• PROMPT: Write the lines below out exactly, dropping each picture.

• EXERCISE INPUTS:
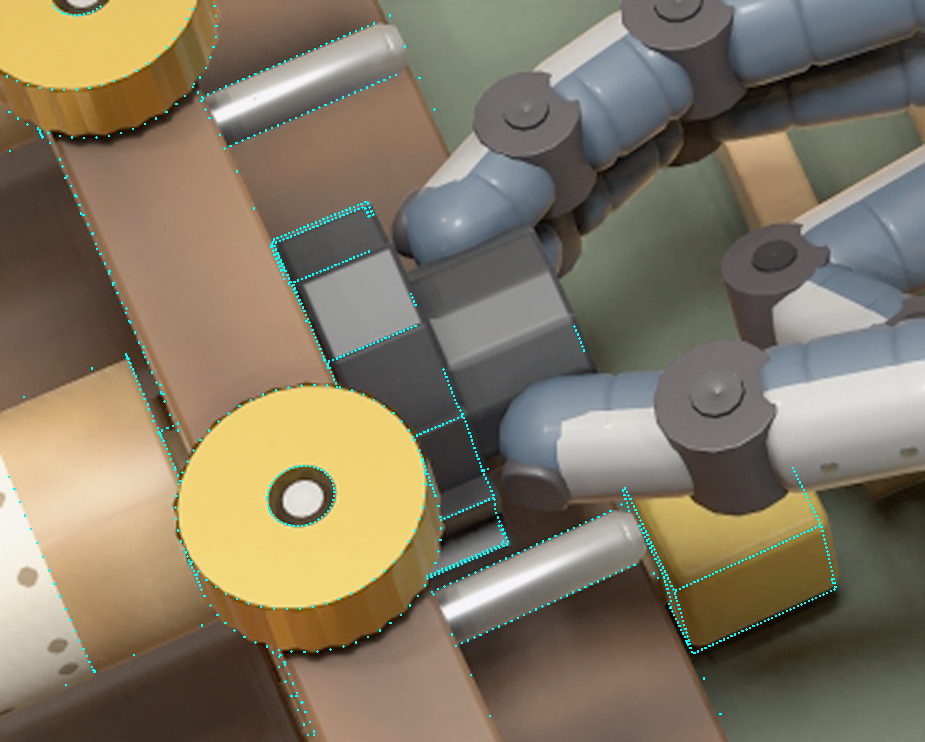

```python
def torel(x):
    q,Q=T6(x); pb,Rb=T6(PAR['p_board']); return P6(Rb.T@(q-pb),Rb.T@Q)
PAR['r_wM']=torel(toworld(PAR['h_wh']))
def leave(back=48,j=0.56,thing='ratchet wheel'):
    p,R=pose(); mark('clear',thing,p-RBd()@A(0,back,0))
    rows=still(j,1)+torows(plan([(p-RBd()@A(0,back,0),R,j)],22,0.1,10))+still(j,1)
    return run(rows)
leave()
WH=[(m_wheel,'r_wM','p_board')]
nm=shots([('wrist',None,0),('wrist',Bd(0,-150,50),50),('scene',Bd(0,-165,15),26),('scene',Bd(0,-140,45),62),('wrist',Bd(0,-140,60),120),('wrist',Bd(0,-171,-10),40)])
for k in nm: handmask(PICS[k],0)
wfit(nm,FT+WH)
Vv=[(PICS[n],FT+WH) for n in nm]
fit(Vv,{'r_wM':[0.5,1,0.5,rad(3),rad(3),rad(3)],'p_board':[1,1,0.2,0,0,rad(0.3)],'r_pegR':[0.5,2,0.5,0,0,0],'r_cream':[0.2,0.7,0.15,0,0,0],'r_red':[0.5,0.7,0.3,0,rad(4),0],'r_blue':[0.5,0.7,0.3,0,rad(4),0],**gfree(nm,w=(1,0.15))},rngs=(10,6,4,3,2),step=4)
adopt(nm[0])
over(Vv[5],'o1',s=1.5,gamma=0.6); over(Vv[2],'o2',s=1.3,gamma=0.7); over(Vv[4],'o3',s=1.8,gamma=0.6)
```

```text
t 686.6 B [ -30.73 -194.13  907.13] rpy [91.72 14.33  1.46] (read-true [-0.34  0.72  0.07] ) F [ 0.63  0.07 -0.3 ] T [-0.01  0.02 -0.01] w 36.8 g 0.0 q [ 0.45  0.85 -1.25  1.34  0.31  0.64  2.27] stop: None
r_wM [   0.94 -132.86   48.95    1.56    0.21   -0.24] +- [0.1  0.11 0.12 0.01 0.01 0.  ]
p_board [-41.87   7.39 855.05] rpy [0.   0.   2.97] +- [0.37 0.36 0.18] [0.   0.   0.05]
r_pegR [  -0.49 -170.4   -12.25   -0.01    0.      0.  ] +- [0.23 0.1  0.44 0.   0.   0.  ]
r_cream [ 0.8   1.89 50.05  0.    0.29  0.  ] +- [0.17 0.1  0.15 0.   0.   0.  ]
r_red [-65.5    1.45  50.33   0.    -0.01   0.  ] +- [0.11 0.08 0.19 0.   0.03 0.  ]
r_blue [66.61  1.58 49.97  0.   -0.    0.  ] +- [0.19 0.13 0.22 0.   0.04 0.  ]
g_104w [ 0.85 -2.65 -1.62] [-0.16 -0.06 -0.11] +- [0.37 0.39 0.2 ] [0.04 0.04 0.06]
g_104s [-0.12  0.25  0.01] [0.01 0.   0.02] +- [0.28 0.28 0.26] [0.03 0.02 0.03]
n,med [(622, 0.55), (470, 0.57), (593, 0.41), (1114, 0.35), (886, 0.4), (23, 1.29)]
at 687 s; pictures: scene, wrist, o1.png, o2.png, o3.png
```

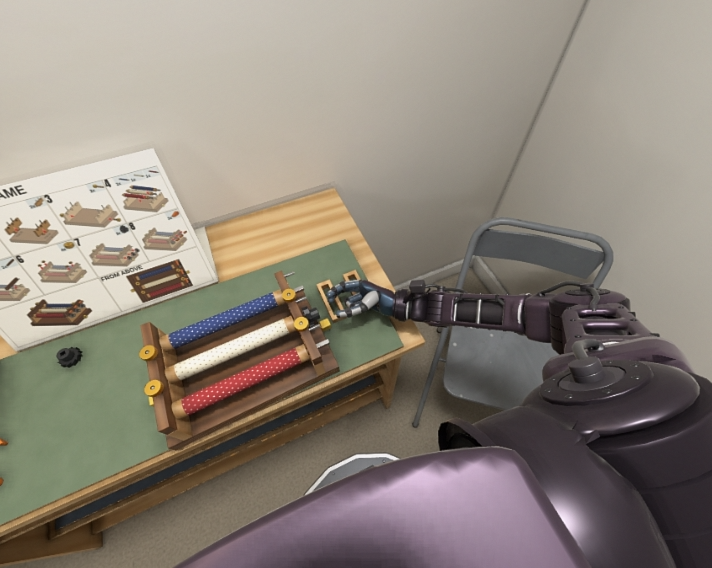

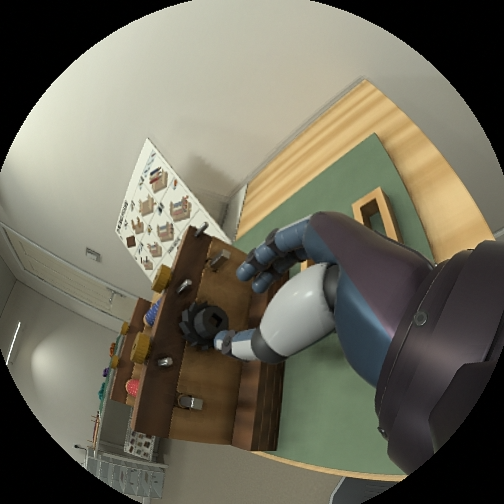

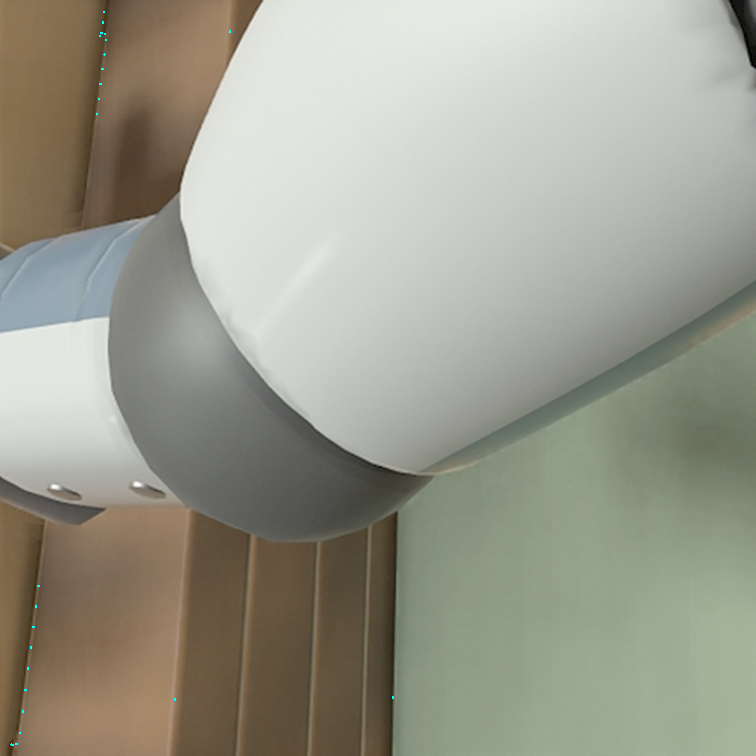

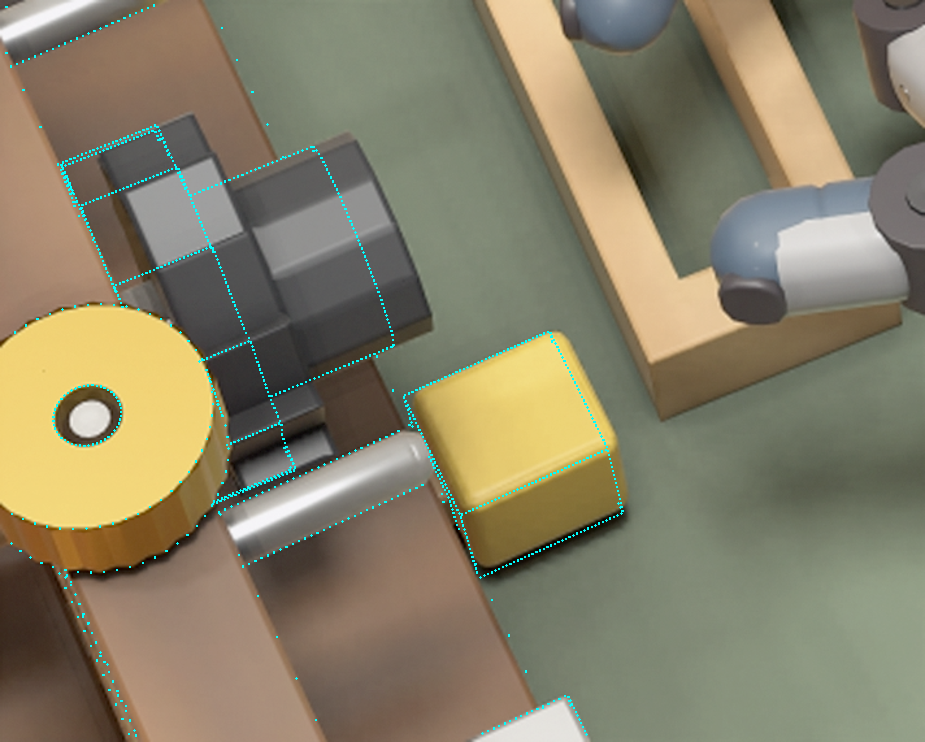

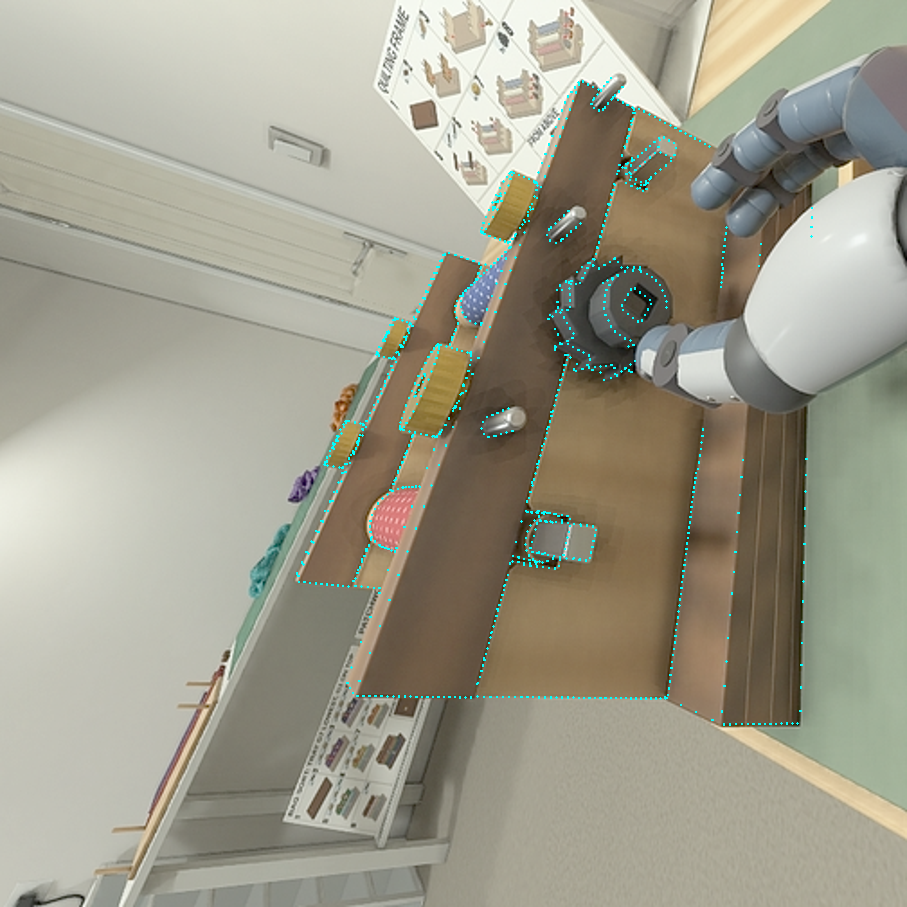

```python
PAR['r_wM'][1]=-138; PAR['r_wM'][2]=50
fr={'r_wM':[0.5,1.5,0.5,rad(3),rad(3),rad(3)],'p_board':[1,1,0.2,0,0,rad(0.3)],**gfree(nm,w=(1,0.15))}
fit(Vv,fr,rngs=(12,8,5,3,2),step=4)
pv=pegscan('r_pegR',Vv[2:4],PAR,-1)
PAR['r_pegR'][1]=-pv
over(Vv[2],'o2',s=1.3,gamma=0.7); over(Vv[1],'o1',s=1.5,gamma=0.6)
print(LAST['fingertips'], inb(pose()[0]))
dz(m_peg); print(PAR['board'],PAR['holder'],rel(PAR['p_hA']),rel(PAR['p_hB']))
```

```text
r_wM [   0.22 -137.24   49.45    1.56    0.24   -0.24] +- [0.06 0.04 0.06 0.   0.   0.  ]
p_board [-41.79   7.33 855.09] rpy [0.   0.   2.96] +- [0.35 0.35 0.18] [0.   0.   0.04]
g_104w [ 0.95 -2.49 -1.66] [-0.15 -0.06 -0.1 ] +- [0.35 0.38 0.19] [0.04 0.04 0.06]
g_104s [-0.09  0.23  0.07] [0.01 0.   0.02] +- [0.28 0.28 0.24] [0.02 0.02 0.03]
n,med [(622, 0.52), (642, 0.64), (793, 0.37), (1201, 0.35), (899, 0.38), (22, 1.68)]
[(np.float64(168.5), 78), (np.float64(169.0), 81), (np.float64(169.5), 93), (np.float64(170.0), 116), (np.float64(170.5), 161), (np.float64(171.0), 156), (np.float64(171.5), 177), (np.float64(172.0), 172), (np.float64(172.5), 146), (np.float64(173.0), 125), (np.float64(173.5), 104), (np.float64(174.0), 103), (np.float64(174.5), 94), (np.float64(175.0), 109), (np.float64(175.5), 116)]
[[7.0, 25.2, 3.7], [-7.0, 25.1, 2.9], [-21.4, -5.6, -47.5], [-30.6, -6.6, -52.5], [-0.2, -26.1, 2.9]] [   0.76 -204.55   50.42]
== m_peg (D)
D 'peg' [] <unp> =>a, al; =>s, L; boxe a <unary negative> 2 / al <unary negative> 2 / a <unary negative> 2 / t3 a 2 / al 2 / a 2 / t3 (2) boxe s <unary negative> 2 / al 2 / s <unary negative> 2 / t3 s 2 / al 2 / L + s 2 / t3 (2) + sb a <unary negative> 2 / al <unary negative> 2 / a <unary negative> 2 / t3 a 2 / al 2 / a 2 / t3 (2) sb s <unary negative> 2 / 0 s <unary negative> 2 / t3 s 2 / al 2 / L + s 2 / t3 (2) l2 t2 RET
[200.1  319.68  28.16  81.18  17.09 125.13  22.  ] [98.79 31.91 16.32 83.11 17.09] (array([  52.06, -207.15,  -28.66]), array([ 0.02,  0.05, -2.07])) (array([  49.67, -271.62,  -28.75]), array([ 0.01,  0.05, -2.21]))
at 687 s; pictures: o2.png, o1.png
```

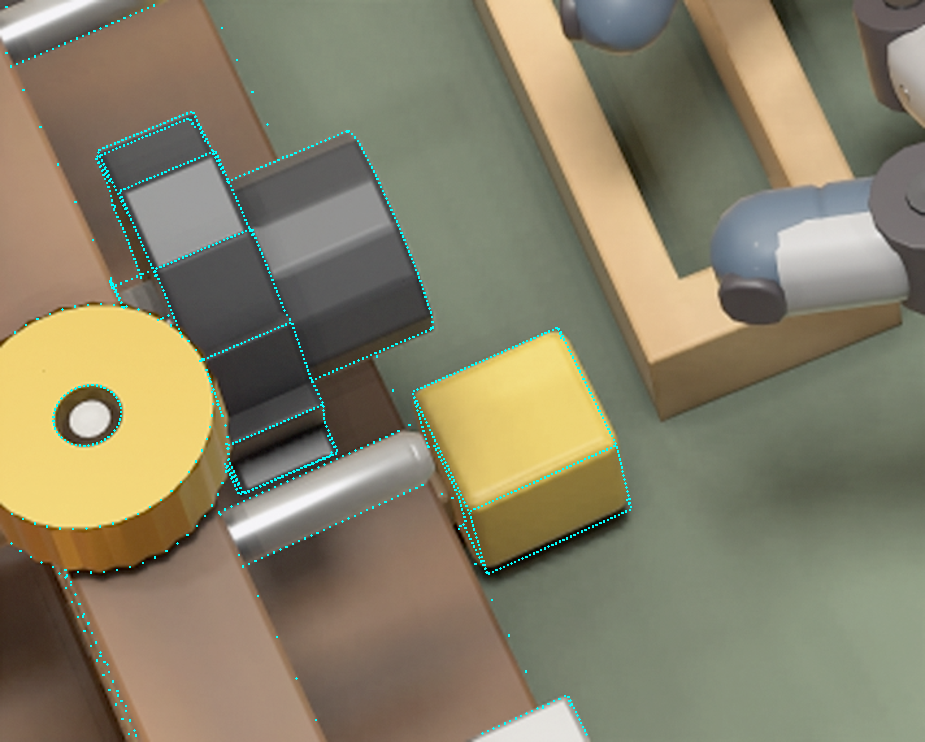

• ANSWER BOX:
```python
def torel(x):
    q,Q=T6(x); pb,Rb=T6(PAR['p_board']); return P6(Rb.T@(q-pb),Rb.T@Q)
PAR['r_wM']=torel(toworld(PAR['h_wh']))
def leave(back=48,j=0.56,thing='ratchet wheel'):
    p,R=pose(); mark('clear',thing,p-RBd()@A(0,back,0))
    rows=still(j,1)+torows(plan([(p-RBd()@A(0,back,0),R,j)],22,0.1,10))+still(j,1)
    return run(rows)
leave()
WH=[(m_wheel,'r_wM','p_board')]
nm=shots([('wrist',None,0),('wrist',Bd(0,-150,50),50),('scene',Bd(0,-165,15),26),('scene',Bd(0,-140,45),62),('wrist',Bd(0,-140,60),120),('wrist',Bd(0,-171,-10),40)])
for k in nm: handmask(PICS[k],0)
wfit(nm,FT+WH)
Vv=[(PICS[n],FT+WH) for n in nm]
fit(Vv,{'r_wM':[0.5,1,0.5,rad(3),rad(3),rad(3)],'p_board':[1,1,0.2,0,0,rad(0.3)],'r_pegR':[0.5,2,0.5,0,0,0],'r_cream':[0.2,0.7,0.15,0,0,0],'r_red':[0.5,0.7,0.3,0,rad(4),0],'r_blue':[0.5,0.7,0.3,0,rad(4),0],**gfree(nm,w=(1,0.15))},rngs=(10,6,4,3,2),step=4)
adopt(nm[0])
over(Vv[5],'o1',s=1.5,gamma=0.6); over(Vv[2],'o2',s=1.3,gamma=0.7); over(Vv[4],'o3',s=1.8,gamma=0.6)
```

```text
t 686.6 B [ -30.73 -194.13  907.13] rpy [91.72 14.33  1.46] (read-true [-0.34  0.72  0.07] ) F [ 0.63  0.07 -0.3 ] T [-0.01  0.02 -0.01] w 36.8 g 0.0 q [ 0.45  0.85 -1.25  1.34  0.31  0.64  2.27] stop: None
r_wM [   0.94 -132.86   48.95    1.56    0.21   -0.24] +- [0.1  0.11 0.12 0.01 0.01 0.  ]
p_board [-41.87   7.39 855.05] rpy [0.   0.   2.97] +- [0.37 0.36 0.18] [0.   0.   0.05]
r_pegR [  -0.49 -170.4   -12.25   -0.01    0.      0.  ] +- [0.23 0.1  0.44 0.   0.   0.  ]
r_cream [ 0.8   1.89 50.05  0.    0.29  0.  ] +- [0.17 0.1  0.15 0.   0.   0.  ]
r_red [-65.5    1.45  50.33   0.    -0.01   0.  ] +- [0.11 0.08 0.19 0.   0.03 0.  ]
r_blue [66.61  1.58 49.97  0.   -0.    0.  ] +- [0.19 0.13 0.22 0.   0.04 0.  ]
g_104w [ 0.85 -2.65 -1.62] [-0.16 -0.06 -0.11] +- [0.37 0.39 0.2 ] [0.04 0.04 0.06]
g_104s [-0.12  0.25  0.01] [0.01 0.   0.02] +- [0.28 0.28 0.26] [0.03 0.02 0.03]
n,med [(622, 0.55), (470, 0.57), (593, 0.41), (1114, 0.35), (886, 0.4), (23, 1.29)]
at 687 s; pictures: scene, wrist, o1.png, o2.png, o3.png
```






```python
PAR['r_wM'][1]=-138; PAR['r_wM'][2]=50
fr={'r_wM':[0.5,1.5,0.5,rad(3),rad(3),rad(3)],'p_board':[1,1,0.2,0,0,rad(0.3)],**gfree(nm,w=(1,0.15))}
fit(Vv,fr,rngs=(12,8,5,3,2),step=4)
pv=pegscan('r_pegR',Vv[2:4],PAR,-1)
PAR['r_pegR'][1]=-pv
over(Vv[2],'o2',s=1.3,gamma=0.7); over(Vv[1],'o1',s=1.5,gamma=0.6)
print(LAST['fingertips'], inb(pose()[0]))
dz(m_peg); print(PAR['board'],PAR['holder'],rel(PAR['p_hA']),rel(PAR['p_hB']))
```

```text
r_wM [   0.22 -137.24   49.45    1.56    0.24   -0.24] +- [0.06 0.04 0.06 0.   0.   0.  ]
p_board [-41.79   7.33 855.09] rpy [0.   0.   2.96] +- [0.35 0.35 0.18] [0.   0.   0.04]
g_104w [ 0.95 -2.49 -1.66] [-0.15 -0.06 -0.1 ] +- [0.35 0.38 0.19] [0.04 0.04 0.06]
g_104s [-0.09  0.23  0.07] [0.01 0.   0.02] +- [0.28 0.28 0.24] [0.02 0.02 0.03]
n,med [(622, 0.52), (642, 0.64), (793, 0.37), (1201, 0.35), (899, 0.38), (22, 1.68)]
[(np.float64(168.5), 78), (np.float64(169.0), 81), (np.float64(169.5), 93), (np.float64(170.0), 116), (np.float64(170.5), 161), (np.float64(171.0), 156), (np.float64(171.5), 177), (np.float64(172.0), 172), (np.float64(172.5), 146), (np.float64(173.0), 125), (np.float64(173.5), 104), (np.float64(174.0), 103), (np.float64(174.5), 94), (np.float64(175.0), 109), (np.float64(175.5), 116)]
[[7.0, 25.2, 3.7], [-7.0, 25.1, 2.9], [-21.4, -5.6, -47.5], [-30.6, -6.6, -52.5], [-0.2, -26.1, 2.9]] [   0.76 -204.55   50.42]
== m_peg (D)
D 'peg' [] <unp> =>a, al; =>s, L; boxe a <unary negative> 2 / al <unary negative> 2 / a <unary negative> 2 / t3 a 2 / al 2 / a 2 / t3 (2) boxe s <unary negative> 2 / al 2 / s <unary negative> 2 / t3 s 2 / al 2 / L + s 2 / t3 (2) + sb a <unary negative> 2 / al <unary negative> 2 / a <unary negative> 2 / t3 a 2 / al 2 / a 2 / t3 (2) sb s <unary negative> 2 / 0 s <unary negative> 2 / t3 s 2 / al 2 / L + s 2 / t3 (2) l2 t2 RET
[200.1  319.68  28.16  81.18  17.09 125.13  22.  ] [98.79 31.91 16.32 83.11 17.09] (array([  52.06, -207.15,  -28.66]), array([ 0.02,  0.05, -2.07])) (array([  49.67, -271.62,  -28.75]), array([ 0.01,  0.05, -2.21]))
at 687 s; pictures: o2.png, o1.png
```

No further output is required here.